Rencontré dans le cadre de la sortie de Marécages, le réalisateur Guy Édoin entièrement dédié au cinéma. Pour lui, aucun autre médium n'aurait pu raconter l'histoire de son premier long métrage. « Je ne me serais pas vu la raconter autrement. C'est trop complexe pour un court métrage, ce n'est pas de la télé... Au cinéma, on a le temps du silence, on a le temps de prendre le temps, on a le temps d'installer les choses. C'est une histoire qui a un certain mood, et le cinéma était le plus propice pour ça. »
« Je raconte mes films en images, je fais un cinéma de peu de mots, dans ce sens-là ça ne pourrait pas être autre chose qu'un film. C'est une expérience qui est viscérale, qui est visuelle, où on accorde beaucoup d'importance à comment les scènes sont filmées, au cadre, je travaille par tableaux, j'aime créer des tableaux, créer des ambiances. On a travaillé extrêmement le son sur ce film-là. »

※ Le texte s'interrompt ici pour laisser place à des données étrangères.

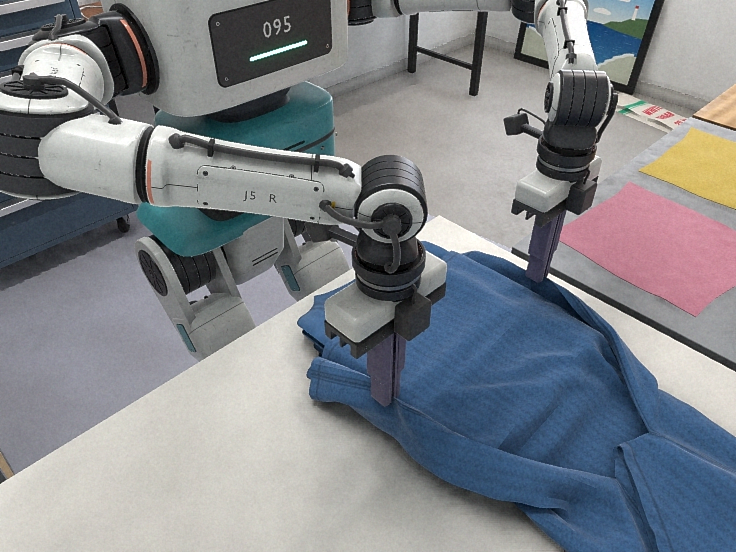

« L'expérience cinématographique me permet vraiment de raconter cette histoire-là. »
Cette histoire a-t-elle toujours été celle qui allait devenir ce premier long métrage? « Oui. J'ai développé les trois idées de mes courts à l'université. À la fin on préparait un projet de long métrage, donc l'idée a été couchée sur papier il y a 6 ou 7 ans. Après ça mûri, ça été très dépouillé, épuré, mais la base du scénario est essentiellement la même depuis le début : une famille, un accident, un survenant et une relation mère-fils. »
Les acteurs ont dû s'imprégner du travail de la ferme. « Avant le tournage, au lieu de faire des répétitions de table, je les ai emmenés faire la traie, pelleter de la marde, traire les vaches; tout le monde a eu droit à ce passage obligé là, qui a fait en sorte qu'ils ont développé une acuité pour le travail de ferme. Ils voyaient surtout mes parents agir - parce que la ferme continuait de fonctionner pendant le tournage - mais le fait de les immerger dans ce milieu-là a certainement influencé leur personnage. »
« Le plateau s'est mis à battre au rythme de la ferme; on n'avait pas le choix. On ne pouvait pas décider de traite les vaches l'après-midi, ça ne marche pas. Juste faire les foins : il fallait prévoir cinq jours d'avance, couper le foin, le faire sécher, le faner, le racler, pour que nous on puisse filmer. »
Pourquoi avoir choisi ces acteurs-là? « C'est vraiment des rencontres. Je leur demandais d'aller explorer des zones qui n'étaient pas faciles à aller explorer, mais leur trait commun, c'est qu'ils sont généreux. Pascale se dépouille corps et âme dans ce film-là. »
« Ce sont tous des acteurs qui travaillent différemment aussi : François questionne beaucoup, il challenge, Luc aussi, toute la gang a 10 000 questions, mais après c'est à eux d'habiter le personnage. Je suis pour la meilleure idée, si elle ne vient pas de moi tant pis. Les acteurs arrivent avec leur bagage, et on s'entend aussi que je ne travaille pas avec des débutants. »
Une fois à l'étape du montage, qu'apprend-on sur le film? « Après avoir passé l'été au grand air ça déprime un peu de se retrouver dans cette petite pièce bien straight, pas de fenêtre, mais pour moi - je ne suis pas le premier à dire ça - le montage est vraiment une troisième écriture. À partir de là, il faut oublier, il ne faut pas rester attaché émotionnellement au matériel. Par exemple : on a enlevé une trame narrative, qui va être sur le DVD, où il y avait une épidémie de rage chez les ratons-laveurs. Le film commençait comme ça. J'ai tourné une journée avec deux hélicoptères en plein ciel, ça coûté la peau des fesses... mais on s'en rendu compte, pas que c'était pas beau, pas que c'était pas intéressant, juste que ça nous prenait trop de temps avant d'arriver à la famille. »
Les cinéphiles des régions seront-ils au rendez-vous? « On ne sait jamais. Mais le film, malgré son côté exigeant, reste du storytelling. C'est une histoire qui est racontée, et il y a quand même un rythme soutenu, même s'il est lent. Je serais touché que le film fonctionne bien en région aussi. »
Pascale Bussières, Gabriel Maillé, François Papineau et Luc Picard sont les acteurs principaux du film qui prend l'affiche aujourd'hui.